Common sense says that all of these things are fine, if not good – turnovers aren’t good or wanted, but more of them likely means he’s probably had the puck more, as do fewer hits and blocked shots. But the point at play here is that Nylander has been able to distract from these things through production – which is great!
But it reminds us that we all are all easily distracted and biased by what we see on the ice, and what we remember are results that support our biases. If a player we want to see go to the net more starts doing it but it doesn’t work initially, we’re not going to have enough highlights in our brain bookmarks to reference when deciding whether he is, in fact, a “changed man”, and we certainly aren’t going to admit that he did it and it isn’t working. Especially with a player who, like Bourne alluded to, has enough talent that he should be treated with some form of “good enough isn’t good enough” attitude to his growth – no one wants to concede that a star doing a logically smart thing isn’t working, especially when it should in the long run.
If you were to piece this altogether, it wouldn’t be hard, or 100% wrong, to come up with a conclusion that he’s “validated his critics”. A big hurdle for me here is the idea the definition of what his critics are, and how they’ve responded since. A “critic” for Nylander isn’t any scout or wanna-be scout giving a “needs improvement” on his report, or a writer noticing a hole or two in his numbers, or a rare clip rewind on an intermission.
A critic for Nylander has historically been much different, as he’s become the most polarizing Leaf of our generation with the fanbase, media base, and everything in between. Criticism of him tends to be a foundational knock on modern gameplay, on numbers, on younger fans, on Toronto’s general process, on a billion other blanket things besides his own strengths and weaknesses. It’s a 24/7 news cycle. It’s regularly scheduled programming, because you know that someone will respond to you (like I’m responding to Justin’s article). It’s not “here’s how he can improve”, it’s “this guy is bad, he needs to go, and you’re dumb if you disagree”. It’s its own beast.
So with all that in mind, this was a noted bug in his play. It wasn’t a data-driven bug, but an observational bug – meaning that those who claimed to watch games better, break down systems better, and all of that, should’ve been able to pick up on these things well before anyone else.
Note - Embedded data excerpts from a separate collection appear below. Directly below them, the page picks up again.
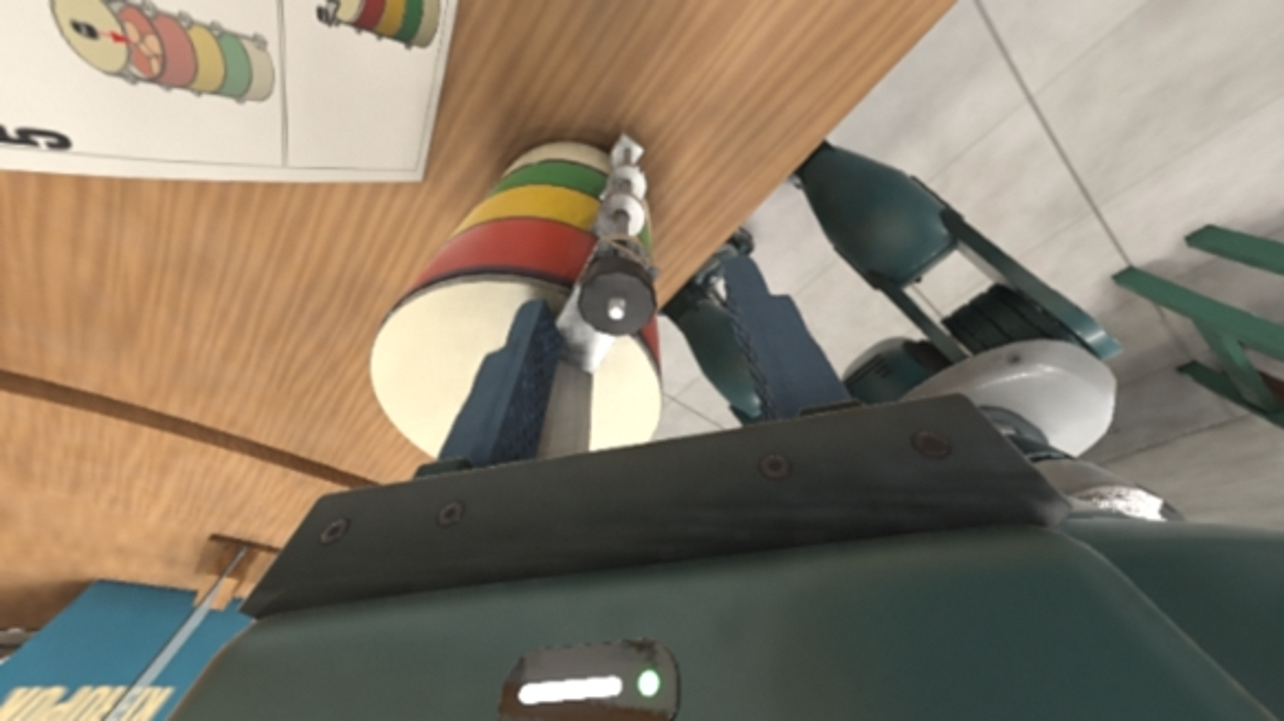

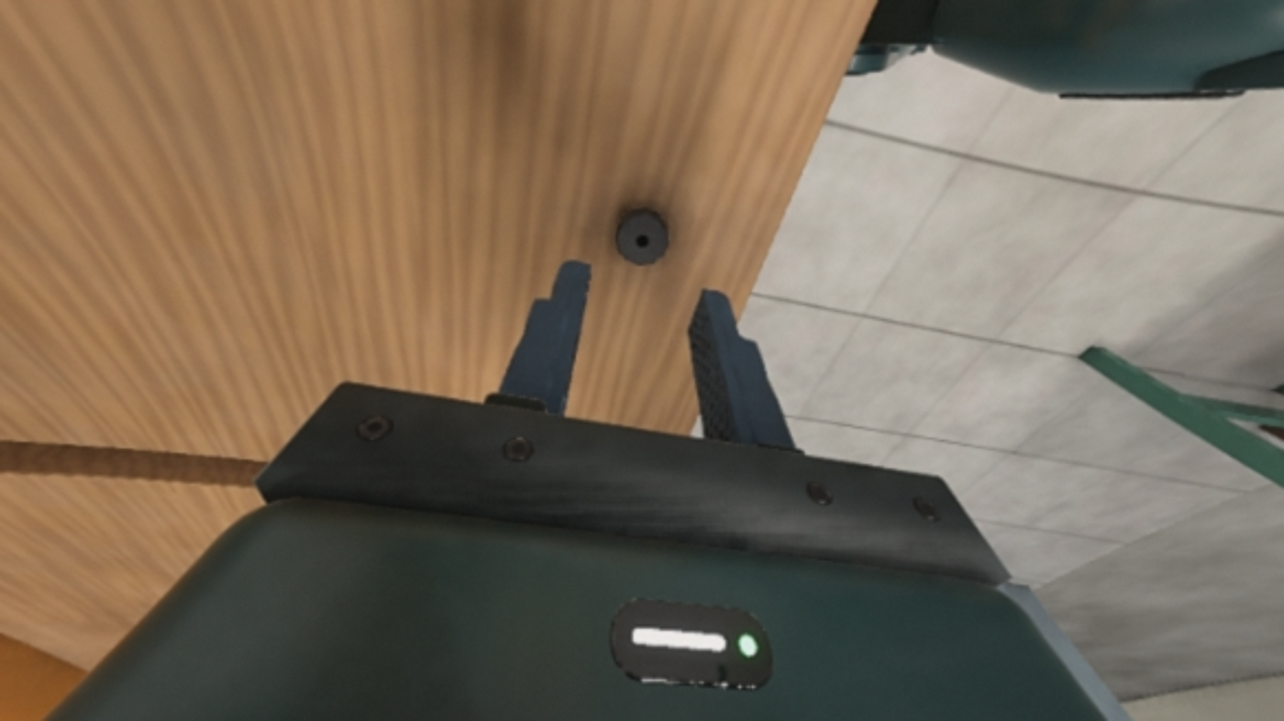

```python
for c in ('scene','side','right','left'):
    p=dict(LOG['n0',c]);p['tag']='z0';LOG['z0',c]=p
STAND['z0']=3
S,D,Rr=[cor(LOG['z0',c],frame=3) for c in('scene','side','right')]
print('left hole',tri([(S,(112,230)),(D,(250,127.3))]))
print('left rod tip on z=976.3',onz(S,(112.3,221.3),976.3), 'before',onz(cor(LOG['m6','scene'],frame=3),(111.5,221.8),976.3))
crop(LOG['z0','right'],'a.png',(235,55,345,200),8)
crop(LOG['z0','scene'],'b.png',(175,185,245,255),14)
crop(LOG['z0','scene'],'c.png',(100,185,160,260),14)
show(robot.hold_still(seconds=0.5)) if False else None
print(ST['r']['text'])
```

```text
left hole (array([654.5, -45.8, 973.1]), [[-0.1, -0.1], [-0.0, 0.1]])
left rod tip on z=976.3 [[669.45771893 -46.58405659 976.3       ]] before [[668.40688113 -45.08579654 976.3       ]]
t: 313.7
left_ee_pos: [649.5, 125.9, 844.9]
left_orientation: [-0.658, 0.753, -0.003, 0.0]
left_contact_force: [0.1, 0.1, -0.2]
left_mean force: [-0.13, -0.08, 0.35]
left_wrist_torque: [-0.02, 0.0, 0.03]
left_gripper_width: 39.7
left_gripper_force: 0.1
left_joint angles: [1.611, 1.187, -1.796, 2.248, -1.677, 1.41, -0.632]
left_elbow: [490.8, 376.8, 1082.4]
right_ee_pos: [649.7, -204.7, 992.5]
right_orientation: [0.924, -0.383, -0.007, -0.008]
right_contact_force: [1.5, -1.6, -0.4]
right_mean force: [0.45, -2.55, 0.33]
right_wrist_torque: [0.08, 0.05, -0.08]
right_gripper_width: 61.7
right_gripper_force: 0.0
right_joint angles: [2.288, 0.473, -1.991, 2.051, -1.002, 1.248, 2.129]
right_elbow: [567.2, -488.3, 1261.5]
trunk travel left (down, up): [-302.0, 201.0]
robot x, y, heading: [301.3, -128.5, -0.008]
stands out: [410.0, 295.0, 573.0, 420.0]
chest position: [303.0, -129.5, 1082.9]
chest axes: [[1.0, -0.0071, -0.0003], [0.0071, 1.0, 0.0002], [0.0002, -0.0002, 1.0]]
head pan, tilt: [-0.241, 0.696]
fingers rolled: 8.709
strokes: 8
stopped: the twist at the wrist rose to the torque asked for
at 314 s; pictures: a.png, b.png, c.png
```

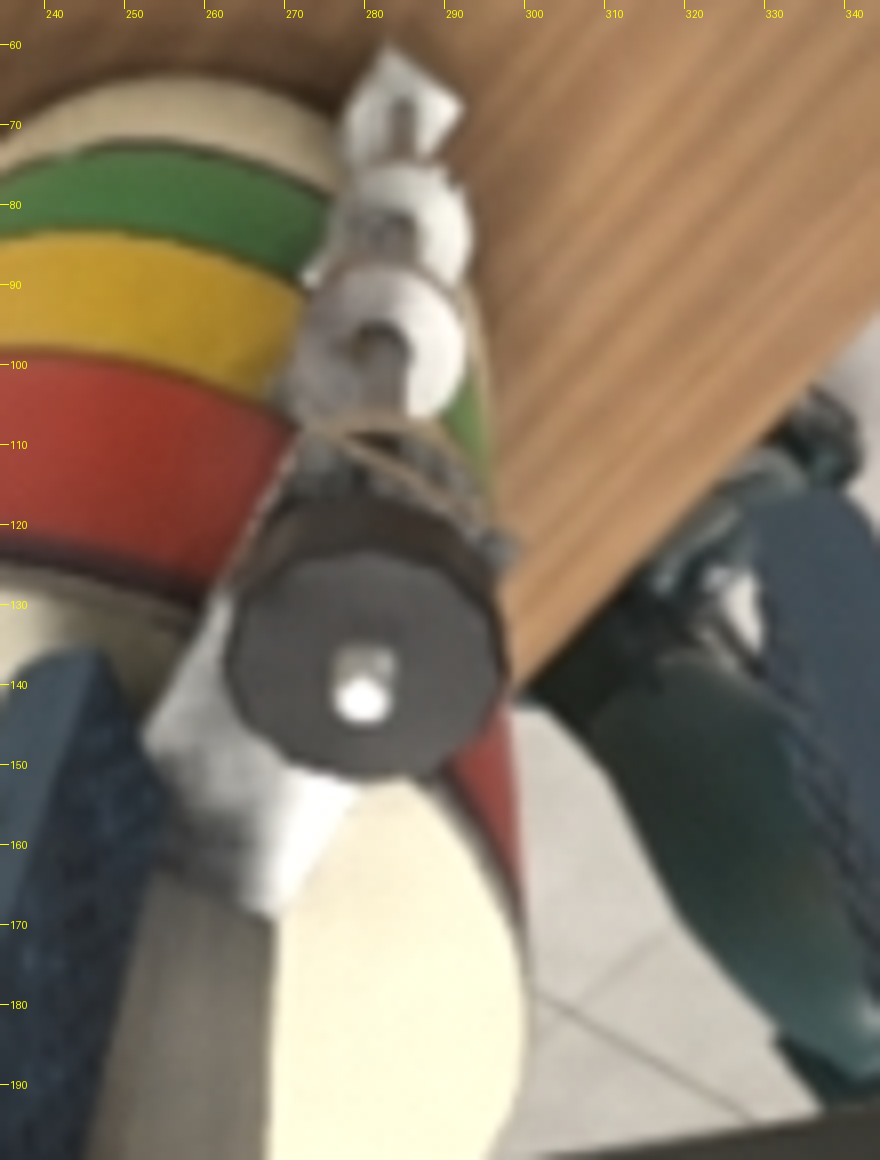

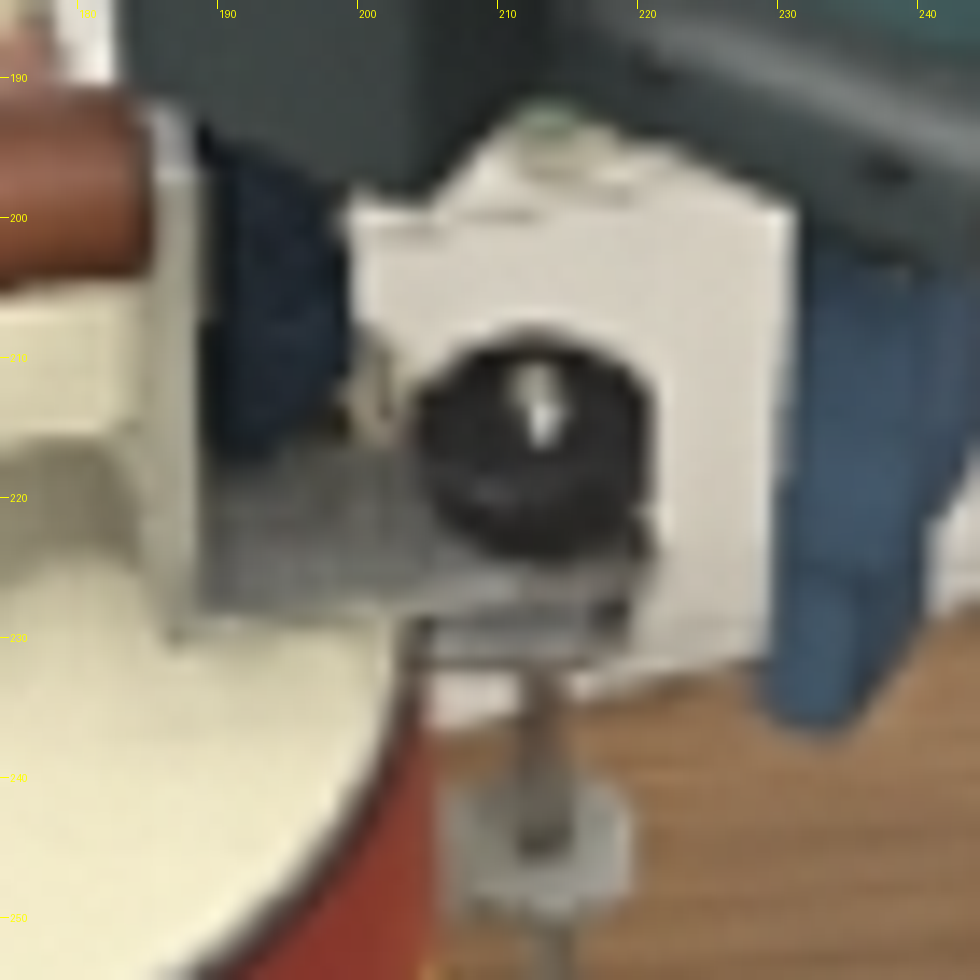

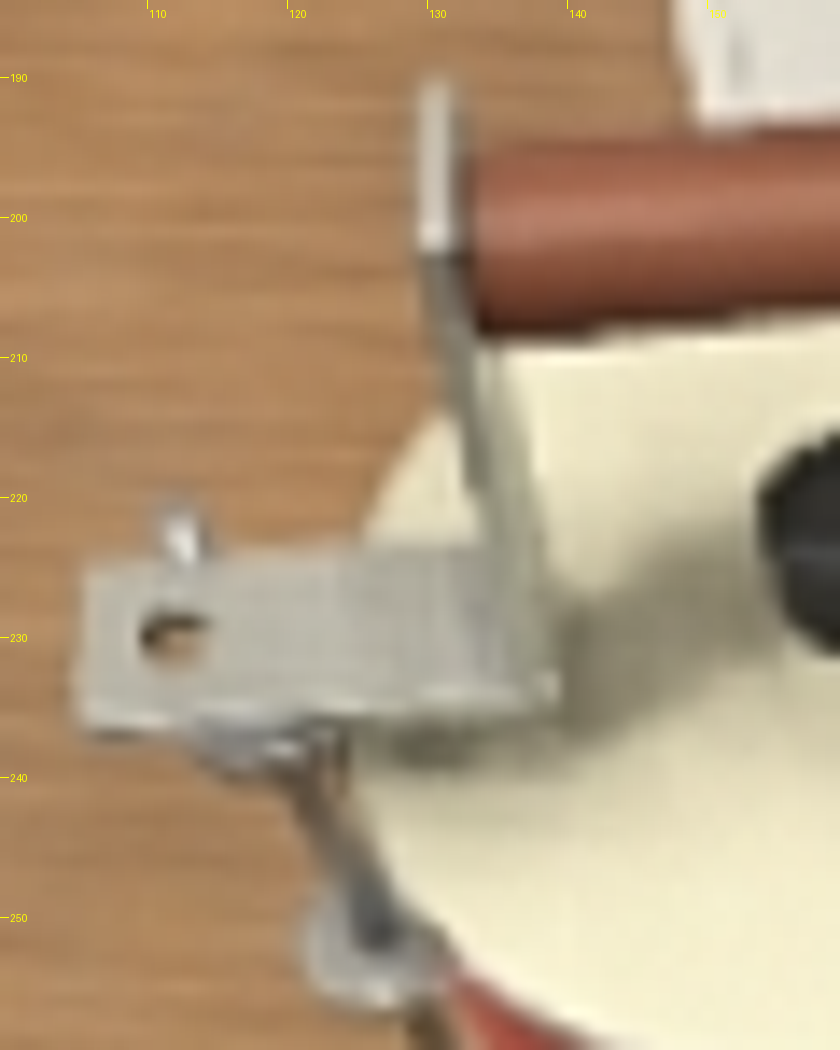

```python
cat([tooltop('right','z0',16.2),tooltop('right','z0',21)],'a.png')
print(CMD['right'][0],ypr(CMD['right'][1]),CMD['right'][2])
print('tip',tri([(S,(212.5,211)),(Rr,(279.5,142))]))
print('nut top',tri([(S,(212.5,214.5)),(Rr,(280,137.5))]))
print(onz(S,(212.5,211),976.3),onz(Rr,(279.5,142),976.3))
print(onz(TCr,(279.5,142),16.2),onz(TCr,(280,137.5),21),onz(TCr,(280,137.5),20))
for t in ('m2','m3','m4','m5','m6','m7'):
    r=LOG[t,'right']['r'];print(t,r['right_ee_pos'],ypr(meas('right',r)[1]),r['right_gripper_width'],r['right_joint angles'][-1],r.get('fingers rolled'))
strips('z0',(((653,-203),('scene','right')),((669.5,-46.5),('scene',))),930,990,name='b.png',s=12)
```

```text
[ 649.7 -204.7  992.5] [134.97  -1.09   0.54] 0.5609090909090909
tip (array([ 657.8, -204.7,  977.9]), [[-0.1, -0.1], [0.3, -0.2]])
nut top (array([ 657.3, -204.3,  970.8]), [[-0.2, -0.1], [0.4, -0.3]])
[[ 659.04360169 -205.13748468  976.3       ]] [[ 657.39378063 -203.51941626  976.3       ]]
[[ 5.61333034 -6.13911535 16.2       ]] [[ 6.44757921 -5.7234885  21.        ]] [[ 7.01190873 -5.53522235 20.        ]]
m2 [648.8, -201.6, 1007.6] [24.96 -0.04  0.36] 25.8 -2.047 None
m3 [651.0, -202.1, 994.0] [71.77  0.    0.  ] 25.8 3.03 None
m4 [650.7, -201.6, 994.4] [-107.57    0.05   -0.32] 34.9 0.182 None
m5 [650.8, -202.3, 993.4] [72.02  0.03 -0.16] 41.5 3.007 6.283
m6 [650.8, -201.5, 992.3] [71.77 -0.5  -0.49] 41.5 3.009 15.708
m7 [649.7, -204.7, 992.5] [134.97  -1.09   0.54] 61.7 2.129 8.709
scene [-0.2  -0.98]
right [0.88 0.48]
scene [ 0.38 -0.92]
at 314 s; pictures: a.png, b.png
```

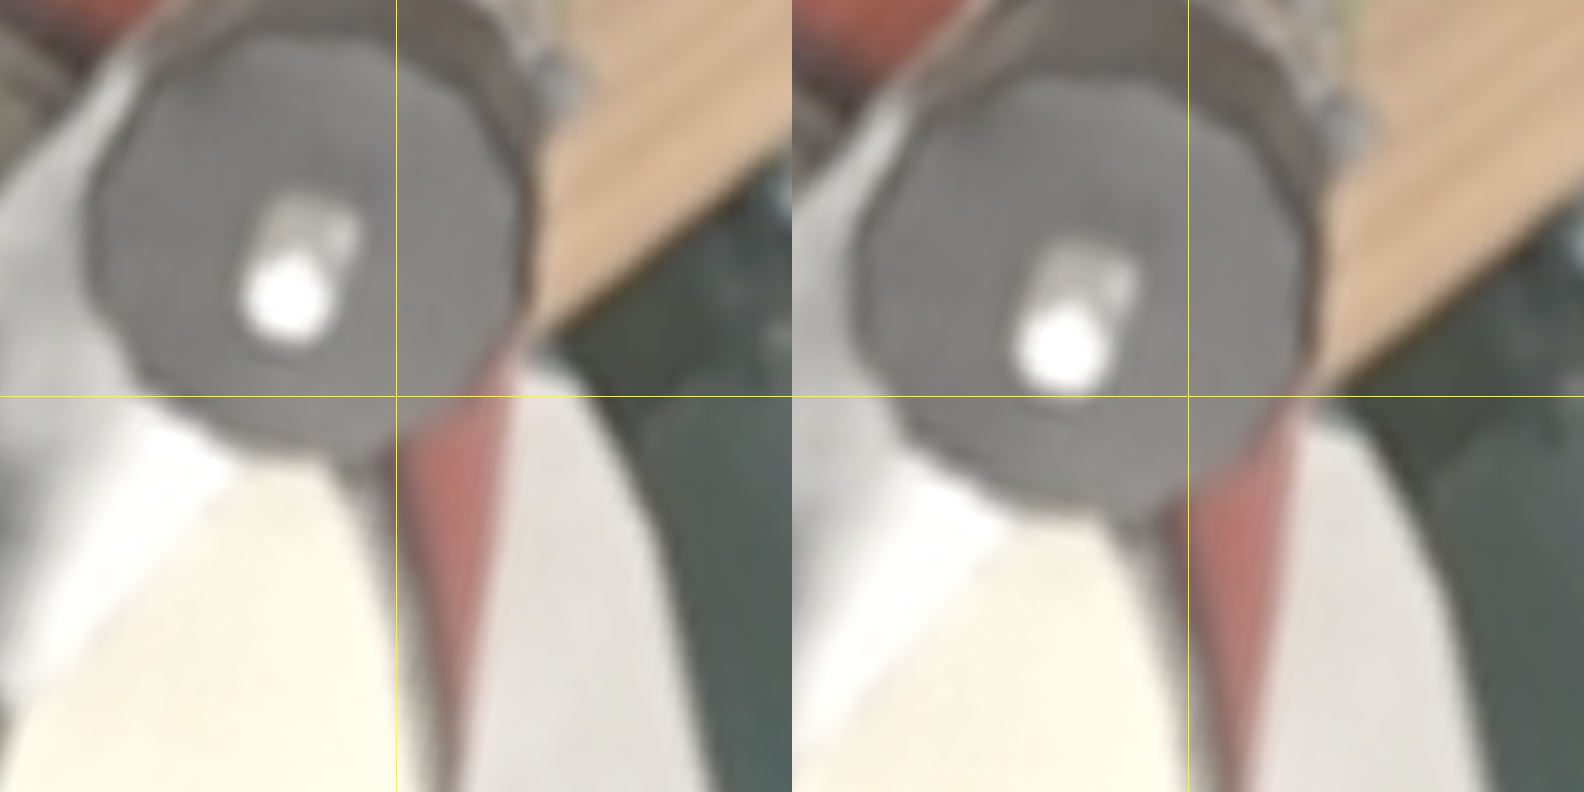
Instead, while Nylander made his shift to the front of the net last year, the yelling was at its loudest, because of the final results – fewer goals, fewer points, fewer enthralling wins that stay in your mind.
What we’re recognizing now isn’t so much the shot locations as it is the shooting percentage – which has jumped from a career-low of 5.3% to a four-year high of 12.8% at even strength, and from a three-year low of 10% on the powerplay to 25%. Obviously, there are lots of nuances about why it works more now – a proper offseason schedule, more practice, touches, and repetition in those areas, self-confidence to accomplish, and, perhaps most impactfully, pure uncontrollable luck.
We aren’t witnessing him doing it more this year – we’re witnessing it working more, and that distinction matters in respect to where the criticism comes from, why it exists, and what that crowd claims about itself. That those who claim to judge through observation couldn’t pick out the distinct difference in the process until the results backed it up shows the flaws in the way that we all observe the game, and why it’s important to look through many different lenses before claiming a definitive opinion. This isn’t so much a validation of one of the more truthful points brought up by the often excessive critics, but rather a lesson to them about the downsides of self-limiting their scope.
Not like it matters, though. What matters is that Will Nye is back to being the Scoring Guy, perhaps better than ever before, and it’s a blast.